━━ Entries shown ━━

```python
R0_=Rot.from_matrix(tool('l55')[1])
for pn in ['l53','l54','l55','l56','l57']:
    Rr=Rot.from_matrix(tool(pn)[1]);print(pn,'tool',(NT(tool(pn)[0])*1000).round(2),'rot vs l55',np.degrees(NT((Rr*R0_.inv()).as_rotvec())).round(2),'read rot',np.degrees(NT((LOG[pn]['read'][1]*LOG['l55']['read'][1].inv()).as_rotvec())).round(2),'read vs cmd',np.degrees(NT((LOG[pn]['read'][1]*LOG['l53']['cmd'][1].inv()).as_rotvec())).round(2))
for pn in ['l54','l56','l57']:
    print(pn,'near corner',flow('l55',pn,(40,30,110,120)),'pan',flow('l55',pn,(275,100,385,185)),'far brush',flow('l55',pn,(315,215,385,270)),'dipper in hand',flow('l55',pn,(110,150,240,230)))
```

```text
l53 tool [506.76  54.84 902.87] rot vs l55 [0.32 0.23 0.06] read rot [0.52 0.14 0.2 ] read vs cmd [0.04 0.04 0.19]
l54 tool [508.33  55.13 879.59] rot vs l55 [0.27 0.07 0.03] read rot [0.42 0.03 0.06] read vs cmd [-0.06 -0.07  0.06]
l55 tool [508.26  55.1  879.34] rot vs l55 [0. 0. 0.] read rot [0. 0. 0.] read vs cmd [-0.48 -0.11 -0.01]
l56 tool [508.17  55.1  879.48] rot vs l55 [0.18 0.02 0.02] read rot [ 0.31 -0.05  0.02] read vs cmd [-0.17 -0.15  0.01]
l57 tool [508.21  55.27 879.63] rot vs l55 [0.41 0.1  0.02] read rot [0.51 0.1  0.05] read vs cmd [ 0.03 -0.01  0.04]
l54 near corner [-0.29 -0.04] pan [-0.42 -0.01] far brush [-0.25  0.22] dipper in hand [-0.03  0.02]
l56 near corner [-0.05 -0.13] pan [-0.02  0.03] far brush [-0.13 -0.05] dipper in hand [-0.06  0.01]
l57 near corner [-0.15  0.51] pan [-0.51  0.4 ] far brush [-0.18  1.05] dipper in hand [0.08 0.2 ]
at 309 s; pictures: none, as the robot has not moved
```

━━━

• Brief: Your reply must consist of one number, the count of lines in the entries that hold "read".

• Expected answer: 6